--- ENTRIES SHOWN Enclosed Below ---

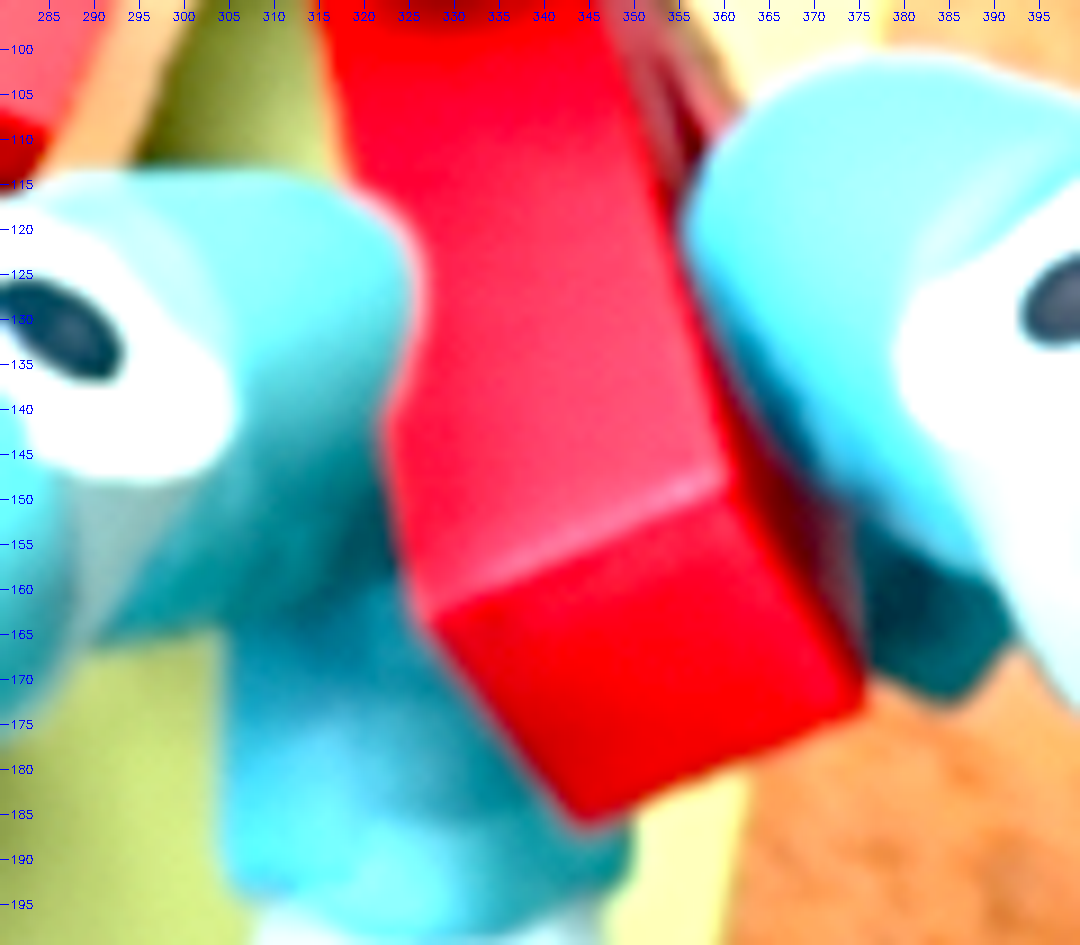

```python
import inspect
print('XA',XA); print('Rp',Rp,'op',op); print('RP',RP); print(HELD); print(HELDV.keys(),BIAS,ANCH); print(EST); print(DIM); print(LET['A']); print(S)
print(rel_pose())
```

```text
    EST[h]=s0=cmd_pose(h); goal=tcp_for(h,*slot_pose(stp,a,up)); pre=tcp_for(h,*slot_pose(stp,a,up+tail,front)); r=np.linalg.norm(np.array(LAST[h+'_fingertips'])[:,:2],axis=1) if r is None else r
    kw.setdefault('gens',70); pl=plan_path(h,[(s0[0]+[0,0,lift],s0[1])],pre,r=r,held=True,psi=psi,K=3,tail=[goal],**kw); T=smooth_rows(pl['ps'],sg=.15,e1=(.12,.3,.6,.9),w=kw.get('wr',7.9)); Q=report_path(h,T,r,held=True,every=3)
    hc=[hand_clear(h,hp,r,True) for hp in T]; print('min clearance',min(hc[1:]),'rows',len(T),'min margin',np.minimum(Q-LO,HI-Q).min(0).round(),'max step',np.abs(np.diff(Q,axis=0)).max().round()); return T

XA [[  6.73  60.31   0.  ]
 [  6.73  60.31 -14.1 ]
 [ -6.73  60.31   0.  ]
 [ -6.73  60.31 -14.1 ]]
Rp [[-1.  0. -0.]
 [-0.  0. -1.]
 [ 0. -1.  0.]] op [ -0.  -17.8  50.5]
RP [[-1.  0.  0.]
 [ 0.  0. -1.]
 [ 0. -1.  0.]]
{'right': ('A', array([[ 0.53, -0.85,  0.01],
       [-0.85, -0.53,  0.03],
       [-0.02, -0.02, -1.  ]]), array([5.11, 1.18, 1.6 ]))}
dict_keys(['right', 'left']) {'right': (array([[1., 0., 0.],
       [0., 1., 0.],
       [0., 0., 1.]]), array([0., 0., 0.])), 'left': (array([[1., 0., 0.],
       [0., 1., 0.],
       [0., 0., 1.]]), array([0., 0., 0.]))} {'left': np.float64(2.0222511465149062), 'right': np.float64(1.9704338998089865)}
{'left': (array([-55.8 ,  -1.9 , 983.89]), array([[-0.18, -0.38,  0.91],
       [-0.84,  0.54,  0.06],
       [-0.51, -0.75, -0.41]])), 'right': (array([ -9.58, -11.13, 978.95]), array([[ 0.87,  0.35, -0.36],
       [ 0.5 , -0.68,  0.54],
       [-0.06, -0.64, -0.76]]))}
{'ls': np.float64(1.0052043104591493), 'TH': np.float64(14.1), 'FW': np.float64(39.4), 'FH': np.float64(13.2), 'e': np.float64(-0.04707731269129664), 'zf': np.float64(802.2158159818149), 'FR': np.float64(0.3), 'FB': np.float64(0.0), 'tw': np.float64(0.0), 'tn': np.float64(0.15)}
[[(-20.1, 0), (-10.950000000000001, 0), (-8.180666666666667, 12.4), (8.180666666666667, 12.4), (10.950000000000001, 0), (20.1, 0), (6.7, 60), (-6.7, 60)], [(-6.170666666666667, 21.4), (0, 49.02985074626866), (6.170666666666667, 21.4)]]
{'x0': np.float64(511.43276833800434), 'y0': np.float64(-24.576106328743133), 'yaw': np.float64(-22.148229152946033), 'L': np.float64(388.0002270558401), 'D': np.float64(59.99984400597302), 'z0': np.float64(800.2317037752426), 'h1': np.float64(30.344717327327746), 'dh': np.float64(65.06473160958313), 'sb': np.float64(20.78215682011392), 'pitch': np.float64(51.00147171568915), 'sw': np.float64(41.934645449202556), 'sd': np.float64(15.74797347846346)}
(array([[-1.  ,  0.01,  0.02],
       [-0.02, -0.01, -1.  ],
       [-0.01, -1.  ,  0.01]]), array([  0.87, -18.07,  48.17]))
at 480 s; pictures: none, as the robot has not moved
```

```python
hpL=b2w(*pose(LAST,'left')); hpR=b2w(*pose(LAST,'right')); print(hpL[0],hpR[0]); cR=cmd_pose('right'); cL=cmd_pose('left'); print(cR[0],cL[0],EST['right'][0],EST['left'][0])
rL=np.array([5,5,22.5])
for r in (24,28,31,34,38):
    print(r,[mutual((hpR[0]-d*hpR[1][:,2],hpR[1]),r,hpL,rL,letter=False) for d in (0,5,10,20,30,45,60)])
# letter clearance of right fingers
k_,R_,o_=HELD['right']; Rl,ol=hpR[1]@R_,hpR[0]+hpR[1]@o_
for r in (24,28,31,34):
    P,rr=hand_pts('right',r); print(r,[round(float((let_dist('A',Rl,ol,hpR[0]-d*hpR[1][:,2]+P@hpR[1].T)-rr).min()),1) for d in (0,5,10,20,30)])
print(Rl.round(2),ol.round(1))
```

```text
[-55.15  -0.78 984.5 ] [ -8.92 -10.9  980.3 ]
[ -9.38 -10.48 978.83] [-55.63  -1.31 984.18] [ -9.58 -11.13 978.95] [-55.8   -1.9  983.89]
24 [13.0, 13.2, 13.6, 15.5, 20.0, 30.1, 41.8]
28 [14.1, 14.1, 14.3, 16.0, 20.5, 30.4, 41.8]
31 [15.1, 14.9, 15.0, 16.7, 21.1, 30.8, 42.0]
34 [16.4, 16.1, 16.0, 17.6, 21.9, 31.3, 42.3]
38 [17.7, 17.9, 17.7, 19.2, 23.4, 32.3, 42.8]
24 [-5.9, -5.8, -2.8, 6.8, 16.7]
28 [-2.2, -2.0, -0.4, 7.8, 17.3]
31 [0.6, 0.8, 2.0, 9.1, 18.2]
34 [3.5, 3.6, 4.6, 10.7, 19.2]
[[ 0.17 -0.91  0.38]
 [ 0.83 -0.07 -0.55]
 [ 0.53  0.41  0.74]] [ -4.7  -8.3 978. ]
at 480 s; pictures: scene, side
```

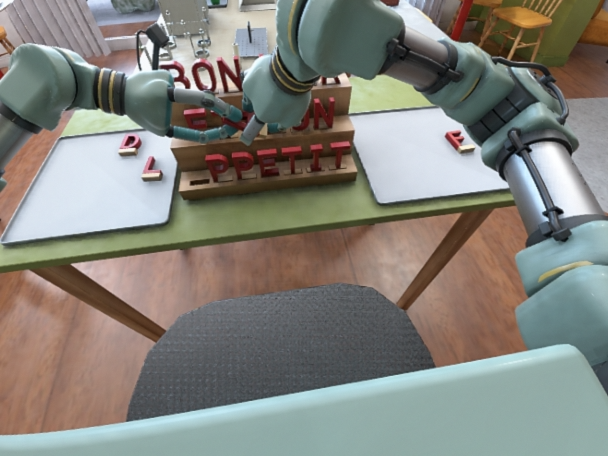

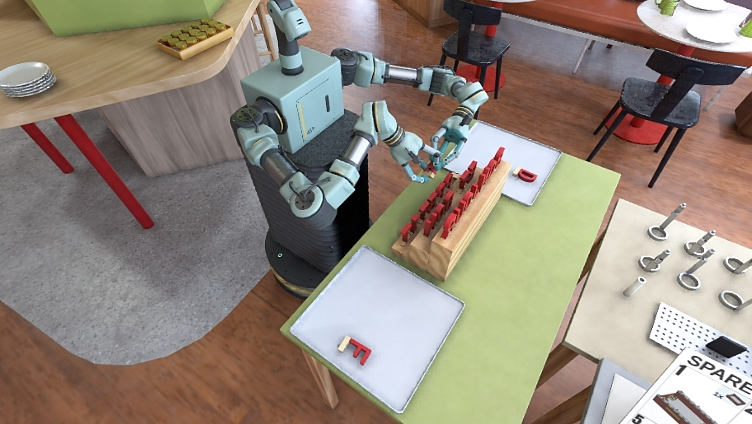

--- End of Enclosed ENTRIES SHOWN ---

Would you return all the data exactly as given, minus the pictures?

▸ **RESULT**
```python
import inspect
print('XA',XA); print('Rp',Rp,'op',op); print('RP',RP); print(HELD); print(HELDV.keys(),BIAS,ANCH); print(EST); print(DIM); print(LET['A']); print(S)
print(rel_pose())
```

```text
    EST[h]=s0=cmd_pose(h); goal=tcp_for(h,*slot_pose(stp,a,up)); pre=tcp_for(h,*slot_pose(stp,a,up+tail,front)); r=np.linalg.norm(np.array(LAST[h+'_fingertips'])[:,:2],axis=1) if r is None else r
    kw.setdefault('gens',70); pl=plan_path(h,[(s0[0]+[0,0,lift],s0[1])],pre,r=r,held=True,psi=psi,K=3,tail=[goal],**kw); T=smooth_rows(pl['ps'],sg=.15,e1=(.12,.3,.6,.9),w=kw.get('wr',7.9)); Q=report_path(h,T,r,held=True,every=3)
    hc=[hand_clear(h,hp,r,True) for hp in T]; print('min clearance',min(hc[1:]),'rows',len(T),'min margin',np.minimum(Q-LO,HI-Q).min(0).round(),'max step',np.abs(np.diff(Q,axis=0)).max().round()); return T

XA [[  6.73  60.31   0.  ]
 [  6.73  60.31 -14.1 ]
 [ -6.73  60.31   0.  ]
 [ -6.73  60.31 -14.1 ]]
Rp [[-1.  0. -0.]
 [-0.  0. -1.]
 [ 0. -1.  0.]] op [ -0.  -17.8  50.5]
RP [[-1.  0.  0.]
 [ 0.  0. -1.]
 [ 0. -1.  0.]]
{'right': ('A', array([[ 0.53, -0.85,  0.01],
       [-0.85, -0.53,  0.03],
       [-0.02, -0.02, -1.  ]]), array([5.11, 1.18, 1.6 ]))}
dict_keys(['right', 'left']) {'right': (array([[1., 0., 0.],
       [0., 1., 0.],
       [0., 0., 1.]]), array([0., 0., 0.])), 'left': (array([[1., 0., 0.],
       [0., 1., 0.],
       [0., 0., 1.]]), array([0., 0., 0.]))} {'left': np.float64(2.0222511465149062), 'right': np.float64(1.9704338998089865)}
{'left': (array([-55.8 ,  -1.9 , 983.89]), array([[-0.18, -0.38,  0.91],
       [-0.84,  0.54,  0.06],
       [-0.51, -0.75, -0.41]])), 'right': (array([ -9.58, -11.13, 978.95]), array([[ 0.87,  0.35, -0.36],
       [ 0.5 , -0.68,  0.54],
       [-0.06, -0.64, -0.76]]))}
{'ls': np.float64(1.0052043104591493), 'TH': np.float64(14.1), 'FW': np.float64(39.4), 'FH': np.float64(13.2), 'e': np.float64(-0.04707731269129664), 'zf': np.float64(802.2158159818149), 'FR': np.float64(0.3), 'FB': np.float64(0.0), 'tw': np.float64(0.0), 'tn': np.float64(0.15)}
[[(-20.1, 0), (-10.950000000000001, 0), (-8.180666666666667, 12.4), (8.180666666666667, 12.4), (10.950000000000001, 0), (20.1, 0), (6.7, 60), (-6.7, 60)], [(-6.170666666666667, 21.4), (0, 49.02985074626866), (6.170666666666667, 21.4)]]
{'x0': np.float64(511.43276833800434), 'y0': np.float64(-24.576106328743133), 'yaw': np.float64(-22.148229152946033), 'L': np.float64(388.0002270558401), 'D': np.float64(59.99984400597302), 'z0': np.float64(800.2317037752426), 'h1': np.float64(30.344717327327746), 'dh': np.float64(65.06473160958313), 'sb': np.float64(20.78215682011392), 'pitch': np.float64(51.00147171568915), 'sw': np.float64(41.934645449202556), 'sd': np.float64(15.74797347846346)}
(array([[-1.  ,  0.01,  0.02],
       [-0.02, -0.01, -1.  ],
       [-0.01, -1.  ,  0.01]]), array([  0.87, -18.07,  48.17]))
at 480 s; pictures: none, as the robot has not moved
```

```python
hpL=b2w(*pose(LAST,'left')); hpR=b2w(*pose(LAST,'right')); print(hpL[0],hpR[0]); cR=cmd_pose('right'); cL=cmd_pose('left'); print(cR[0],cL[0],EST['right'][0],EST['left'][0])
rL=np.array([5,5,22.5])
for r in (24,28,31,34,38):
    print(r,[mutual((hpR[0]-d*hpR[1][:,2],hpR[1]),r,hpL,rL,letter=False) for d in (0,5,10,20,30,45,60)])
# letter clearance of right fingers
k_,R_,o_=HELD['right']; Rl,ol=hpR[1]@R_,hpR[0]+hpR[1]@o_
for r in (24,28,31,34):
    P,rr=hand_pts('right',r); print(r,[round(float((let_dist('A',Rl,ol,hpR[0]-d*hpR[1][:,2]+P@hpR[1].T)-rr).min()),1) for d in (0,5,10,20,30)])
print(Rl.round(2),ol.round(1))
```

```text
[-55.15  -0.78 984.5 ] [ -8.92 -10.9  980.3 ]
[ -9.38 -10.48 978.83] [-55.63  -1.31 984.18] [ -9.58 -11.13 978.95] [-55.8   -1.9  983.89]
24 [13.0, 13.2, 13.6, 15.5, 20.0, 30.1, 41.8]
28 [14.1, 14.1, 14.3, 16.0, 20.5, 30.4, 41.8]
31 [15.1, 14.9, 15.0, 16.7, 21.1, 30.8, 42.0]
34 [16.4, 16.1, 16.0, 17.6, 21.9, 31.3, 42.3]
38 [17.7, 17.9, 17.7, 19.2, 23.4, 32.3, 42.8]
24 [-5.9, -5.8, -2.8, 6.8, 16.7]
28 [-2.2, -2.0, -0.4, 7.8, 17.3]
31 [0.6, 0.8, 2.0, 9.1, 18.2]
34 [3.5, 3.6, 4.6, 10.7, 19.2]
[[ 0.17 -0.91  0.38]
 [ 0.83 -0.07 -0.55]
 [ 0.53  0.41  0.74]] [ -4.7  -8.3 978. ]
at 480 s; pictures: scene, side
```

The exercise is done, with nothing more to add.